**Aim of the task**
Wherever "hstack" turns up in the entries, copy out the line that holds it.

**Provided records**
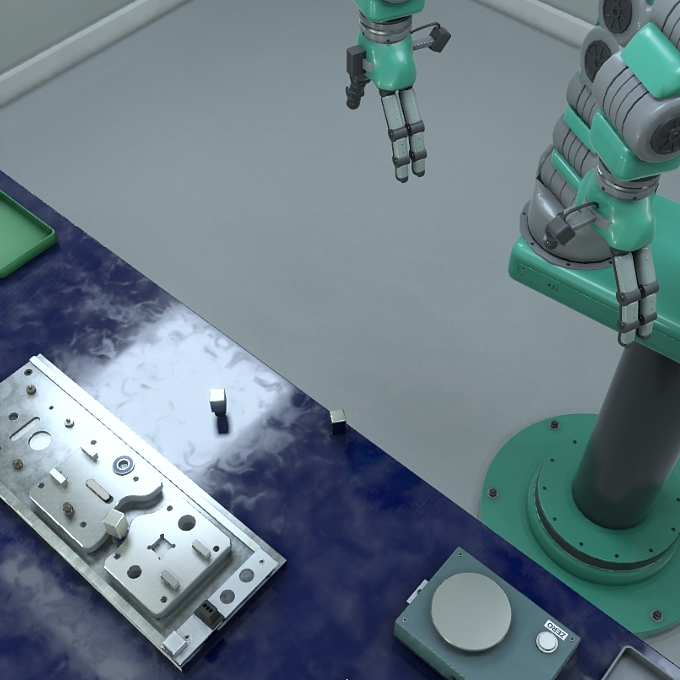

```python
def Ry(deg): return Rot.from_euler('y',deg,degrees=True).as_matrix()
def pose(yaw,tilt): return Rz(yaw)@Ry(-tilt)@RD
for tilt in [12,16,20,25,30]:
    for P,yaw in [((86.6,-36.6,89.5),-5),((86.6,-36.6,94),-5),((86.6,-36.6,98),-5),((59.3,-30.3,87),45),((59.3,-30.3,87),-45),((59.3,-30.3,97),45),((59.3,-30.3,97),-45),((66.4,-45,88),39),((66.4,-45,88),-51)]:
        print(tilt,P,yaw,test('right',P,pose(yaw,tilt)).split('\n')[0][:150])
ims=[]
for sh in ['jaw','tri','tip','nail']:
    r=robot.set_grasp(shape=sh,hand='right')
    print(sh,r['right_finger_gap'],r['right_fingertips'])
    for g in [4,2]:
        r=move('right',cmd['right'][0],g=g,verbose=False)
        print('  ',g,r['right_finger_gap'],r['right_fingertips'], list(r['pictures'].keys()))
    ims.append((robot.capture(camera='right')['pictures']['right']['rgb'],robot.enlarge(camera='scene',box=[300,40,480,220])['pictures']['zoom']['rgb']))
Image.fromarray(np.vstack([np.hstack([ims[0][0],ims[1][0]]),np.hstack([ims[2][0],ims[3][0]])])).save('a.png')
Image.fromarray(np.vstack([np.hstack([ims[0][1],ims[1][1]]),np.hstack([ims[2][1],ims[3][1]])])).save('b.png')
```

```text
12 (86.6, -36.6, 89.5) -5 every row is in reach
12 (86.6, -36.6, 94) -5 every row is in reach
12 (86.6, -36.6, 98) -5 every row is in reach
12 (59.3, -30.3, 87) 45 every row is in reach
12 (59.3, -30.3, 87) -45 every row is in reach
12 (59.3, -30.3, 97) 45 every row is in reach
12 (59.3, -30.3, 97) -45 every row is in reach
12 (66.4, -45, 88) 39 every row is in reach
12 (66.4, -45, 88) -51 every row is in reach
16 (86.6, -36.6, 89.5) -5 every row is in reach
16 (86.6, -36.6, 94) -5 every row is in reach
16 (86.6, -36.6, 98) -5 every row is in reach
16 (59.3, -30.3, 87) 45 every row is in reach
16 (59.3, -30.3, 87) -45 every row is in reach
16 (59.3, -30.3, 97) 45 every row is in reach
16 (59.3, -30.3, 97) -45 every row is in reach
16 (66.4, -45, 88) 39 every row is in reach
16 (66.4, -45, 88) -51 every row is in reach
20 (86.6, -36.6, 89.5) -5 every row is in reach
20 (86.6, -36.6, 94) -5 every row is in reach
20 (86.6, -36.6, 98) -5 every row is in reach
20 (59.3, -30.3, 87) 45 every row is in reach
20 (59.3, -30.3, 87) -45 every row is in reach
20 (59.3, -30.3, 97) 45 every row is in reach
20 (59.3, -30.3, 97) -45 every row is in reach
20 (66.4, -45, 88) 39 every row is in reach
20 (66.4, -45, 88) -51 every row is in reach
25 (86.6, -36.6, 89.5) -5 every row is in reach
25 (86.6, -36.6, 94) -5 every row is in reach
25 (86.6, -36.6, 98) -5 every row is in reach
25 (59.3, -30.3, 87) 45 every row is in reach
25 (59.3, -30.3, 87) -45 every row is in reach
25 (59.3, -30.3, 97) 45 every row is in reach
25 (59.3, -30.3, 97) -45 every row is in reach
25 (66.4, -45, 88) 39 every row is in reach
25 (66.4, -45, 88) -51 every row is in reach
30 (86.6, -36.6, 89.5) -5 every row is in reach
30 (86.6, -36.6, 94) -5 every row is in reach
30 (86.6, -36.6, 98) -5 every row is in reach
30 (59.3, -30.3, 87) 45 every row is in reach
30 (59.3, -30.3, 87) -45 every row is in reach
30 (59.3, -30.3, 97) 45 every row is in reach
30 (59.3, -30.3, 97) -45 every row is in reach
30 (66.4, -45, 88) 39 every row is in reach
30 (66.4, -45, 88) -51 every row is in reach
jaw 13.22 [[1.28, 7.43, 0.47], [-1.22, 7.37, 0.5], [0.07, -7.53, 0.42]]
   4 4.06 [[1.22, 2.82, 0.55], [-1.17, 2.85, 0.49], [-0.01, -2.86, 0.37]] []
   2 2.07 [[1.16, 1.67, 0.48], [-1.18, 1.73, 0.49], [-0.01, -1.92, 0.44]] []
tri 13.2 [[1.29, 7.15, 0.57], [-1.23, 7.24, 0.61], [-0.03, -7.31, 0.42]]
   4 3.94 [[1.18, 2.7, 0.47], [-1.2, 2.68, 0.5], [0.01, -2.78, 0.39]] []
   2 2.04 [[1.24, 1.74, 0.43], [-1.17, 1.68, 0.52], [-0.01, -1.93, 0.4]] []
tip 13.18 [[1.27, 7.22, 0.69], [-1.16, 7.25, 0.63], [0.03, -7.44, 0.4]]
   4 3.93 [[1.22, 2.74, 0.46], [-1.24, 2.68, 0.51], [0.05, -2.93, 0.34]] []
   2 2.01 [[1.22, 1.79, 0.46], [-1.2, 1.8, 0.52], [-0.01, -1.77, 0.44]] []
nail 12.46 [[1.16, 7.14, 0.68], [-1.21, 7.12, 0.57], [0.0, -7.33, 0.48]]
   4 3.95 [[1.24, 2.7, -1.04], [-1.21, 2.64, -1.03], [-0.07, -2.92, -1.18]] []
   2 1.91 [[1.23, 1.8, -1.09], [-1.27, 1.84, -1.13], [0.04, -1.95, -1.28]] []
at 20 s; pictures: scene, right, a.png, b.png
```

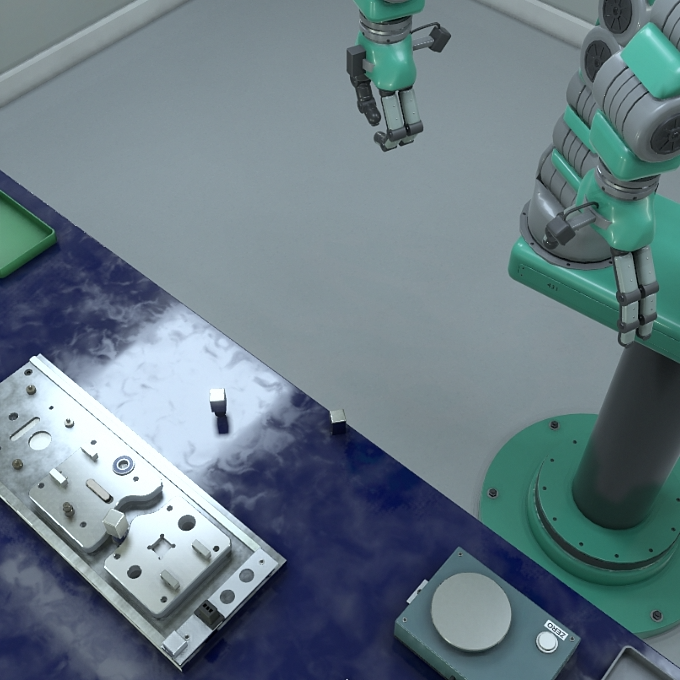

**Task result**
Image.fromarray(np.vstack([np.hstack([ims[0][0],ims[1][0]]),np.hstack([ims[2][0],ims[3][0]])])).save('a.png')
Image.fromarray(np.vstack([np.hstack([ims[0][1],ims[1][1]]),np.hstack([ims[2][1],ims[3][1]])])).save('b.png')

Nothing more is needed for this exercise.